Upon completion, the key generator creates a new directory named $HOME/.gnupg and populates it with files that represent your private and public keys. To see the keys you have available, run gpg --list-key. Take note of the value of uid: It contains the name of the key you should use to sign your RPM.

$ gpg --list-key
/home/strike/.gnupg/pubring.gpg
-------------------------------
pub   1024D/1811A3E4 2009-11-23
uid                  Martin Streicher (Example key for RPM) <martin.streicher@example.com>
sub   1024g/15BBCF06 2009-11-23	

To continue, you must now set options for RPM to sign the package. Create or open the file $HOME/.rpmmacros, and add three lines:

%_signature gpg
%_gpg_path /home/strike/.gnupg
%_gpg_name Martin Streicher (Example key for RPM) <martin.streicher@example.com>

The %_signature line selects the type of signature. Here, it's set to gpg. The %_gpg_name specifies the ID of the key to sign with. During key generation, the name was set to Martin Streicher (Example key for RPM) <martin.streicher@example.com> (the user ID [UID] value above), so that is repeated here. Finally, %_gpg_path defines the path to your keys.

With keys and configuration in place, signing an RPM requires one additional option, --sign.

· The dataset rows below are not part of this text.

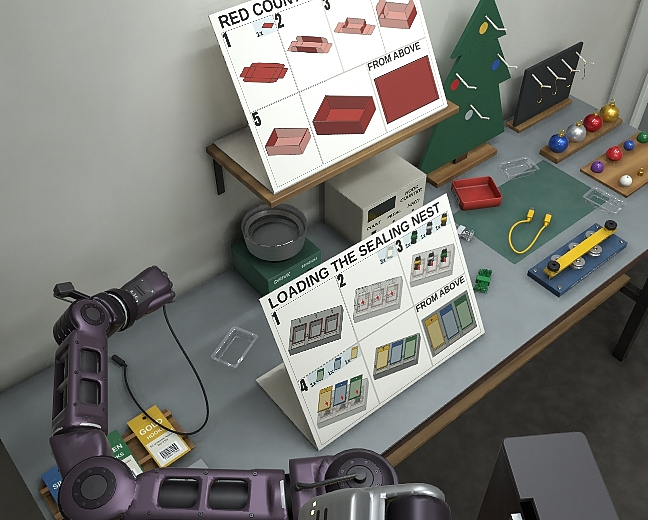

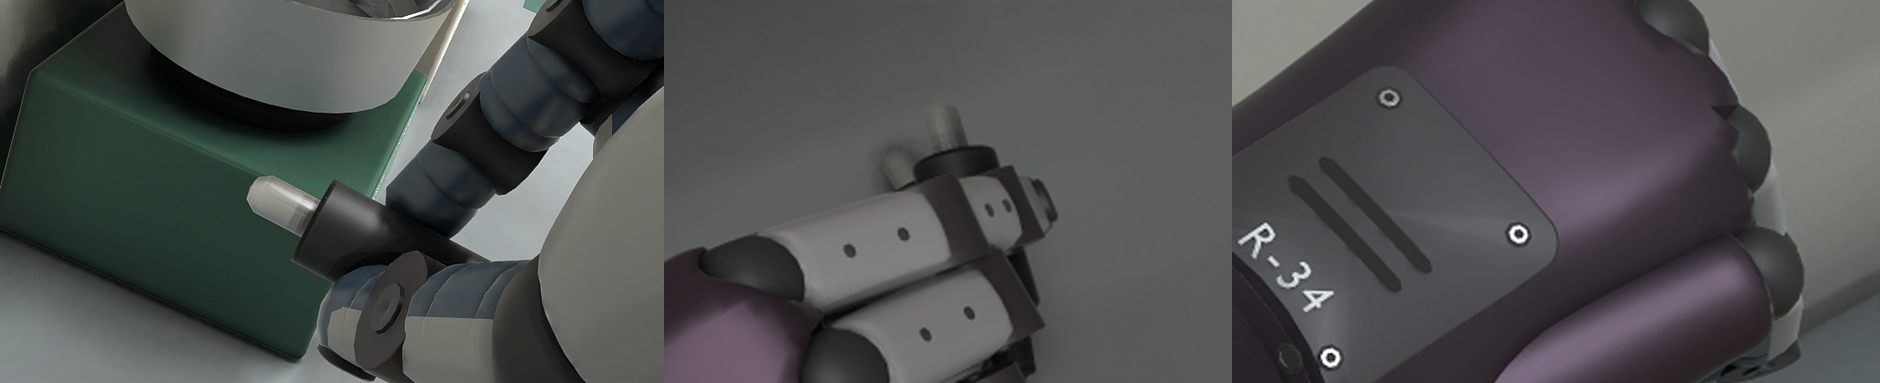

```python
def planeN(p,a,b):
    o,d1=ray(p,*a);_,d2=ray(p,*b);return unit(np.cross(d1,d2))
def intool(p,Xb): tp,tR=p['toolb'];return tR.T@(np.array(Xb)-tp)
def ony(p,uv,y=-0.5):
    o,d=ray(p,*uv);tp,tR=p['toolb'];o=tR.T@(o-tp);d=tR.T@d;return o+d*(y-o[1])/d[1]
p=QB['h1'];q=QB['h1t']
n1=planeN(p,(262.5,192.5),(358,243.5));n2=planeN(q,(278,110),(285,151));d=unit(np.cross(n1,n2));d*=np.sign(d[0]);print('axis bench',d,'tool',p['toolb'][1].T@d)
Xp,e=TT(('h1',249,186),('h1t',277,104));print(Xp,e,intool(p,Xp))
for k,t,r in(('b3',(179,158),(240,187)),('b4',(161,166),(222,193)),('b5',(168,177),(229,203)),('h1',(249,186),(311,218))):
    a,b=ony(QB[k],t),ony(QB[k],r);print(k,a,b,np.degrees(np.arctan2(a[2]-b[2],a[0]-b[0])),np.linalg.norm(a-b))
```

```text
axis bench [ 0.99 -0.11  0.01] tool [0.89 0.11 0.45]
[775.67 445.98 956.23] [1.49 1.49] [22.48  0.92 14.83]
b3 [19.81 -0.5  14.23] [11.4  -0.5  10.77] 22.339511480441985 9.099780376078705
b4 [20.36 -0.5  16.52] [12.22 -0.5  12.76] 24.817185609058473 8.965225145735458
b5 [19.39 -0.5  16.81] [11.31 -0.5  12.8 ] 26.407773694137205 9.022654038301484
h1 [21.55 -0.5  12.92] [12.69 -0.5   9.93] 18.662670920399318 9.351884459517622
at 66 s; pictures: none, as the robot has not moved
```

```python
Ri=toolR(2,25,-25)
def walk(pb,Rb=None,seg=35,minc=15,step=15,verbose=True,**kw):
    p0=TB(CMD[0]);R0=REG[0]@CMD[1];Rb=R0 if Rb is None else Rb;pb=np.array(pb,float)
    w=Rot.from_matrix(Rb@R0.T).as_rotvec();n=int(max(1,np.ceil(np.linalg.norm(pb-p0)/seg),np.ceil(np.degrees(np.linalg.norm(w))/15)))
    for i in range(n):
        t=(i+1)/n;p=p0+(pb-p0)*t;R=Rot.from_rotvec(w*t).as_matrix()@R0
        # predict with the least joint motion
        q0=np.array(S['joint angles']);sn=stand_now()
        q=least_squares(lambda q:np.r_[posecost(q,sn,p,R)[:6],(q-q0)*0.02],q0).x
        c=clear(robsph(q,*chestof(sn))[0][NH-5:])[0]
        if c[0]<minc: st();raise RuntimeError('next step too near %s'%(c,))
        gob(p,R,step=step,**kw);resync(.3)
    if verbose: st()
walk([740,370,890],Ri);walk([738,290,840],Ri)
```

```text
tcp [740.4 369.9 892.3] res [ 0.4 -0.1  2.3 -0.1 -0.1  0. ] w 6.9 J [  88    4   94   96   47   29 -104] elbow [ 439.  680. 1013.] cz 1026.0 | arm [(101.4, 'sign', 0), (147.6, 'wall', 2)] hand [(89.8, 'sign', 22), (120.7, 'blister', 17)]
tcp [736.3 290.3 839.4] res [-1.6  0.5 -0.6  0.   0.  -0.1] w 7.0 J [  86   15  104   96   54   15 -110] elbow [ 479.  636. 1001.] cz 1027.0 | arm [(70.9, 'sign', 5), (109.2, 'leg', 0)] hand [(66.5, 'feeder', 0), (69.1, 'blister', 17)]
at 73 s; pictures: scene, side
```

$ rpmbuild -v --sign -bb --clean SPECS/wget.spec
Enter pass phrase: 
Pass phrase is good.
Executing(%prep): /bin/sh -e /var/tmp/rpm-tmp.46786
+ umask 022
...

The rpmbuild command shown is the same one used in Part 1—the only addition is --sign. When prompted for your password, enter the same passphrase you provided during key generation. The RPM build continues and signs the resulting package.

You can verify your signature to ensure that your package is pristine. To verify the signature of an RPM, run rpm -K on the file itself:

$ rpm -K wget-1.12-1.i386.rpm
wget-1.12-1.i386.rpm: (SHA1) DSA sha1 md5 (GPG) OK

If the command reads OK, the file is legitimate. If you download another developer's RPM, consider verification before you install the package.

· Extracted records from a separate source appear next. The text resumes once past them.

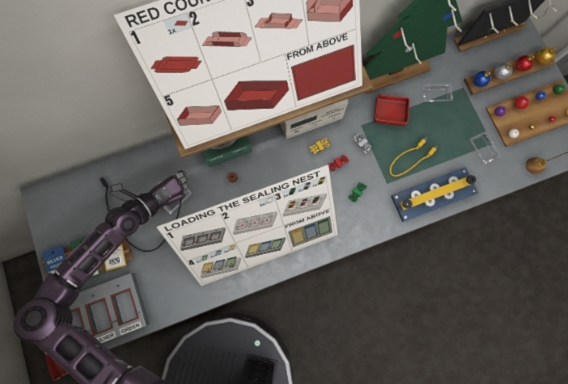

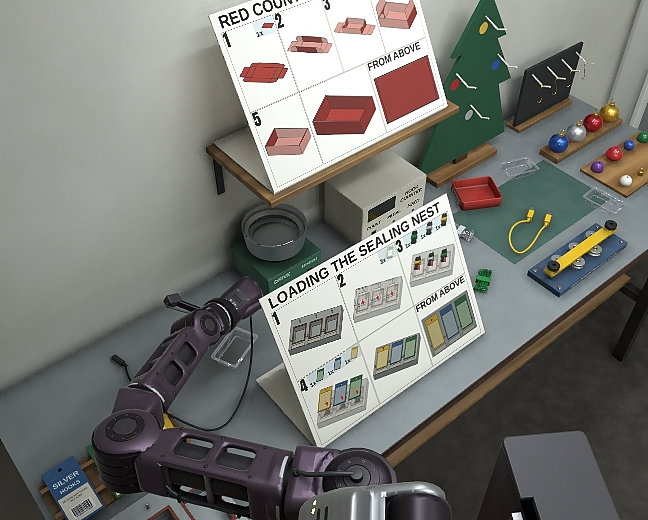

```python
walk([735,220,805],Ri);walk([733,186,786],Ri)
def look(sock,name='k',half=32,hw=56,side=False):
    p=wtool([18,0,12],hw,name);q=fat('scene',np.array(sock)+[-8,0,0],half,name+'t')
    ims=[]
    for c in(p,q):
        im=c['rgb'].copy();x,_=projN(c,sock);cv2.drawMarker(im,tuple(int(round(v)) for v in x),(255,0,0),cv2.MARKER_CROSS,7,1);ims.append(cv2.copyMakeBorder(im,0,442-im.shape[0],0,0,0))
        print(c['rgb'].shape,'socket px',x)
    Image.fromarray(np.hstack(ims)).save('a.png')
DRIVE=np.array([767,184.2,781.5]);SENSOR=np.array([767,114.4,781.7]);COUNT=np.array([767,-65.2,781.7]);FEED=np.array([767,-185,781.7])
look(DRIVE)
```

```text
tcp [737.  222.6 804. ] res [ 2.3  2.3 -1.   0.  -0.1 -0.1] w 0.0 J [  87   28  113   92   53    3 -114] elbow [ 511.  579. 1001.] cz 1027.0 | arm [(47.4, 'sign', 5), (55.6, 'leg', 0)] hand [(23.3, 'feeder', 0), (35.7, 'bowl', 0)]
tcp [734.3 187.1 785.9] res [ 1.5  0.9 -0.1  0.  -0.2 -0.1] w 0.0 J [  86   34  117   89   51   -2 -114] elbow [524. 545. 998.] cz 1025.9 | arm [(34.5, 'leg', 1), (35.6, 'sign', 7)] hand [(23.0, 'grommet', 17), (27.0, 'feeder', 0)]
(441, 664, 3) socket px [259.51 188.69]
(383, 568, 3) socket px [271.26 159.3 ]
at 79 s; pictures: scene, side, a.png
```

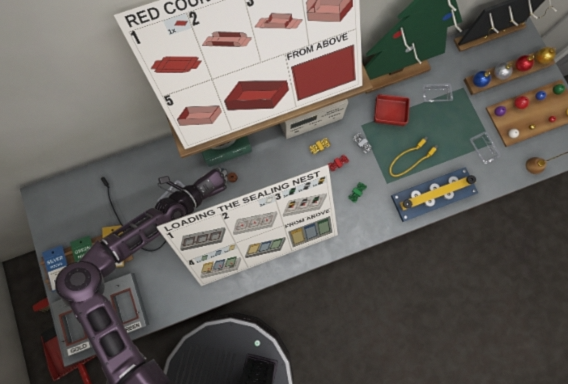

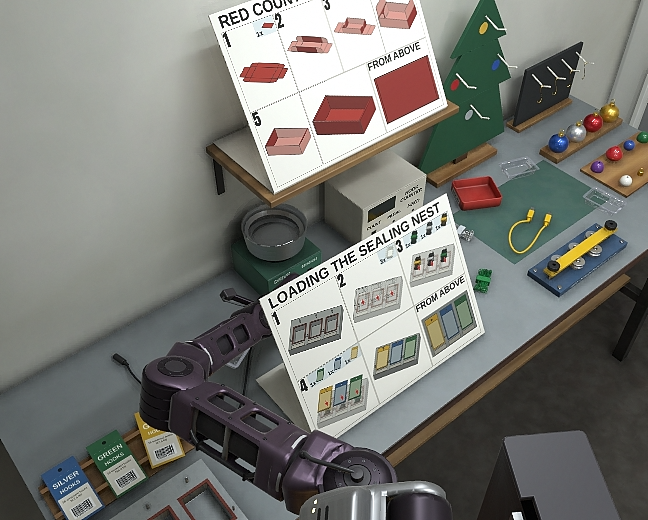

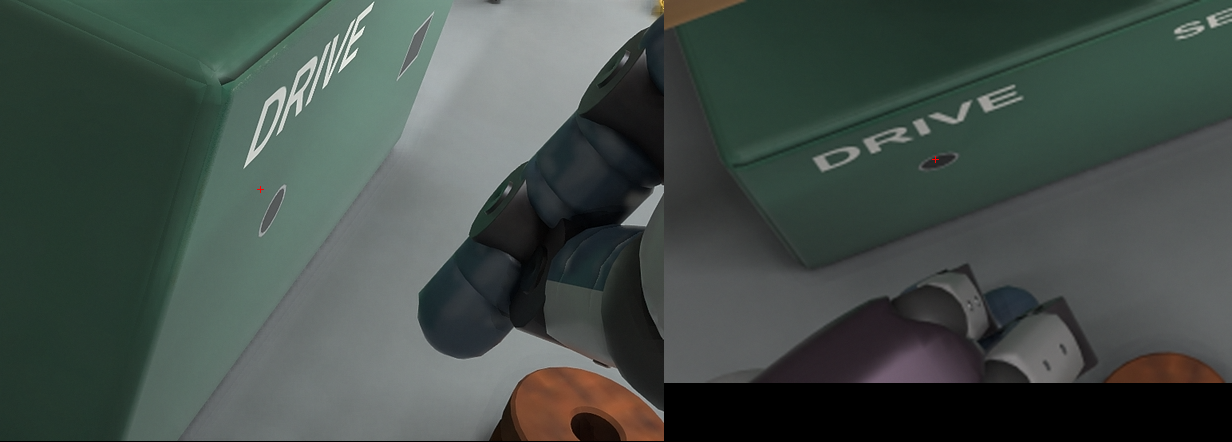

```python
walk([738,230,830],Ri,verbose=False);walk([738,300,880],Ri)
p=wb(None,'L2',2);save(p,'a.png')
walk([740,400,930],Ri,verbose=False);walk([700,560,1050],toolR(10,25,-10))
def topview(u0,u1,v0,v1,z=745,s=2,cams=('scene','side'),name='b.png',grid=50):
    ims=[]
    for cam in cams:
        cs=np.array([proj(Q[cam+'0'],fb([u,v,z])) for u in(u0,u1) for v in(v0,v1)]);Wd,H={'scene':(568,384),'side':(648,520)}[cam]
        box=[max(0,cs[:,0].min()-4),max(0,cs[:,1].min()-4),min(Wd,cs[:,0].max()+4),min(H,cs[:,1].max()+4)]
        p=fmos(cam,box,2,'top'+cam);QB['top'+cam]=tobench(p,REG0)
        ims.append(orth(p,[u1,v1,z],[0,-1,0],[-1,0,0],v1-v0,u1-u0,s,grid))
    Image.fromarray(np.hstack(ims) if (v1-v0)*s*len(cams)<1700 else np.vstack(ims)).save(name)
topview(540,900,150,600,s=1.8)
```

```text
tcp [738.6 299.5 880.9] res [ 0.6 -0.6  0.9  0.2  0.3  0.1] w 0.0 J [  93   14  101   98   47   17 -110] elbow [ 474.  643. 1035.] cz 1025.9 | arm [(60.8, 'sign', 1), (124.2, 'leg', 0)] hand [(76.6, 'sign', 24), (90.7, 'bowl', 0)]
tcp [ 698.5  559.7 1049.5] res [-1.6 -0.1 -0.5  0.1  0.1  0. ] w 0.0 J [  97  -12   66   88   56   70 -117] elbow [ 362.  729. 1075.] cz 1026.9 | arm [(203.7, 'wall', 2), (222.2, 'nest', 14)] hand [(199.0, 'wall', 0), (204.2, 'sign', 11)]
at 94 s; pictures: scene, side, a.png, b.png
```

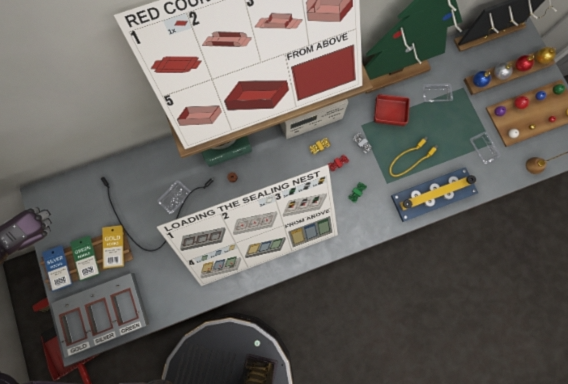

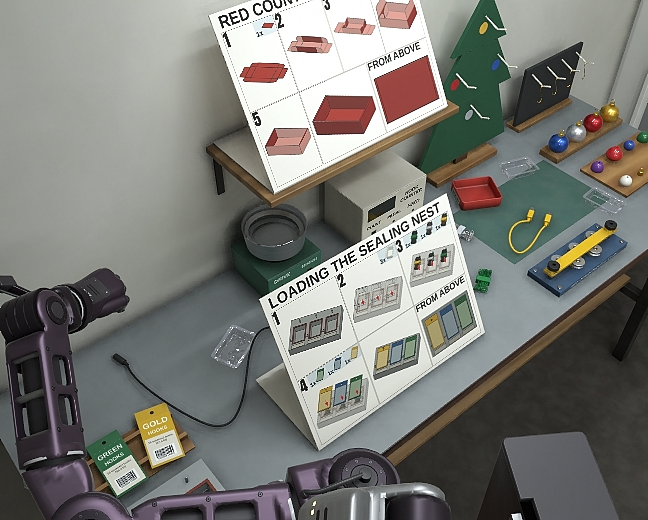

Additional tools for RPM development

If you use RPM frequently for packaging, spec files become second nature. Nonetheless, a wide variety of tools is available to make spec file authoring easier. Here's a sample (see Resources for links to each):

  • rpmlint validates RPM files. The tool catches a good number of mistakes—installing a binary in /etc and a configuration file in /usr are two common pitfalls rpmlint can detect—and you can extend it with custom modules. rpmlint is written in Python and requires a handful of libraries to perform its functions.
  • Easy RPM Builder is a K Desktop Environment (KDE)-based tool for assembling packages. The tool provides a number of templates to help jump-start your RPM development and provides a graphical user interface (GUI) to portions of the spec file. Easy RPM Builder does not replace rpmbuild, and some familiarity with RPM is required to use it effectively.
  • If you don't use KDE or prefer to work with the spec file directly, you can extend both Vim and Emacs to include a special spec mode, which highlights spec file syntax and directs the creation and maintenance of a spec file.
  • Although not a tool per se, the Fedora Project's RPM Guidelines page provides a vast list of best practices. Indeed, if you intend to distribute your software on Fedora, pay particular attention to the requirements for new packages. In addition, the guidelines describe how to package applications based on a number of popular platforms, including Eclipse, Perl, and Ruby. Packaging software for a particular interpreter is especially involved, because packaged software can include scripts, binaries, and source that must be rebuilt during installation directly on the target machine. For example, a Perl module may be part Perl and part C code. You can also find a version of the official RPM software guide on the Fedora site (see Resources below for a link) .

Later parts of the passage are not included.